今天,2020年6月14日,标志着Workingman’s Dead发行50周年。为了庆祝这个特别的日子,我们发布了我们<а href="https://anthology.vinylmeplease.com/collections/anthology/products/vmp-anthology-grateful-dead?gclid=EAIaIQobChMIhvfZwfD86QIVqopaBR0JDgMqEAAYASAAEgJe9vD_BwE">Grateful Dead Anthology中包含的内页书摘,书中包含当代音乐人物关于该系列中八张专辑及其对他们生活和音乐方法的影响的文章。以下是Dirty Projectors乐队的Dave Longstreth对Workingman's Dead重要性的评论。
照片由Herbie Greene提供。
《Workingman’s Dead》的故事在于它是从Grateful Dead早期作品的巴洛克风格、酸性风格的迷幻音乐,转变为泛黄的美国乡村音乐。这是1966年至1970年间的一批唱片之一——包括John Wesley Harding、Sweetheart Of The Rodeo、Beggars Banquet、Let It Be等——放弃了60年代中期的涡纹和鼠尾草,转向了带有乡村、根源、民谣和蓝草色彩的声音。这是为走出城市回归土地而创作的音乐——正如加西亚对罗伯特·亨特所说的“工人的音乐”。

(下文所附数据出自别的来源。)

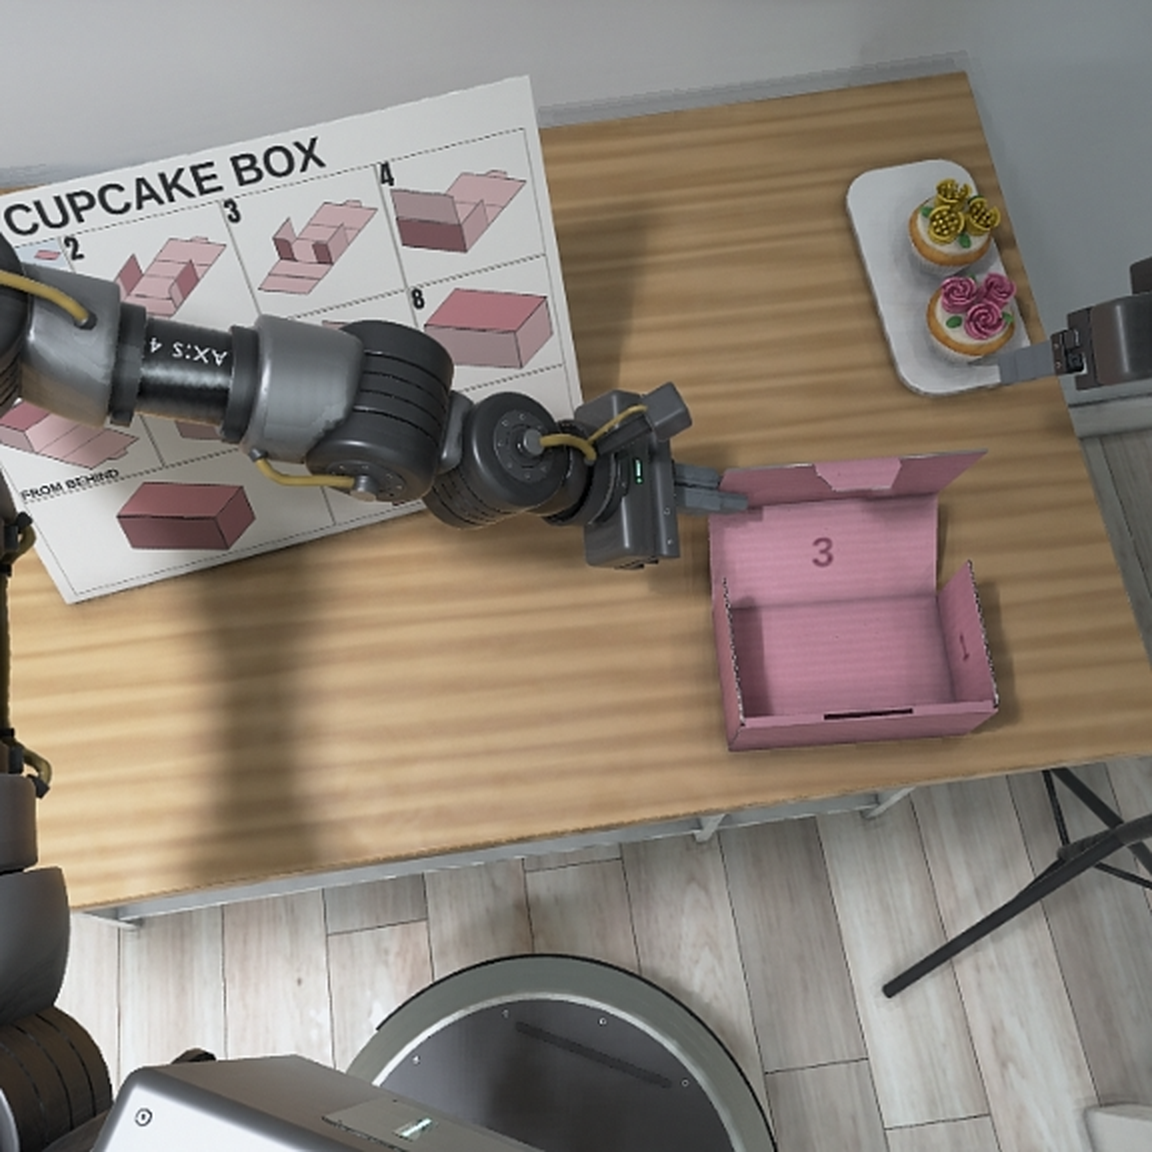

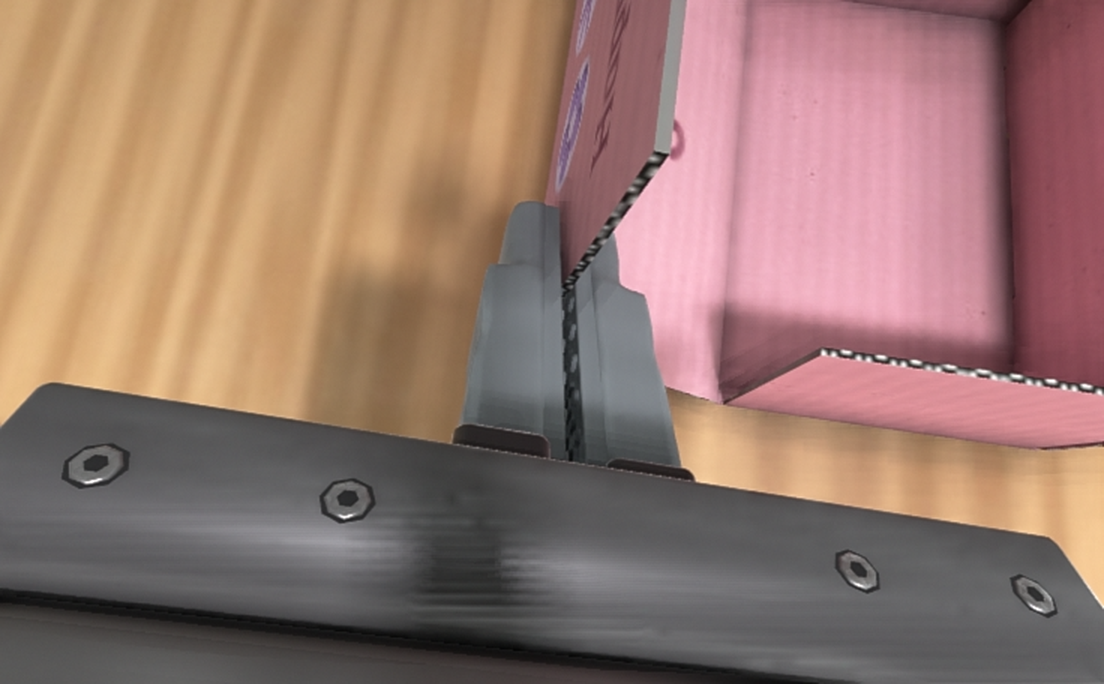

我父母那本旧旧的、破旧的Workingman’s Dead专辑在我小时候一直在我们家不停地播放:是用来洗碗和抚摸狗的音乐。在我意识到这张专辑是一个波西米亚文化的“圣经”之前,我花了很长时间来理解它的地位:那是一种回归土地的圣杯。或许是他们六十年代激进身份的最后一次激进行为,我的父母在1973年从旧金山湾区搬到了纽约上州——他们在那里在Fillmore看过几次Dead——开始了一小片农场。除此之外,他们在某种程度上遵循着Workingman’s Dead的手册。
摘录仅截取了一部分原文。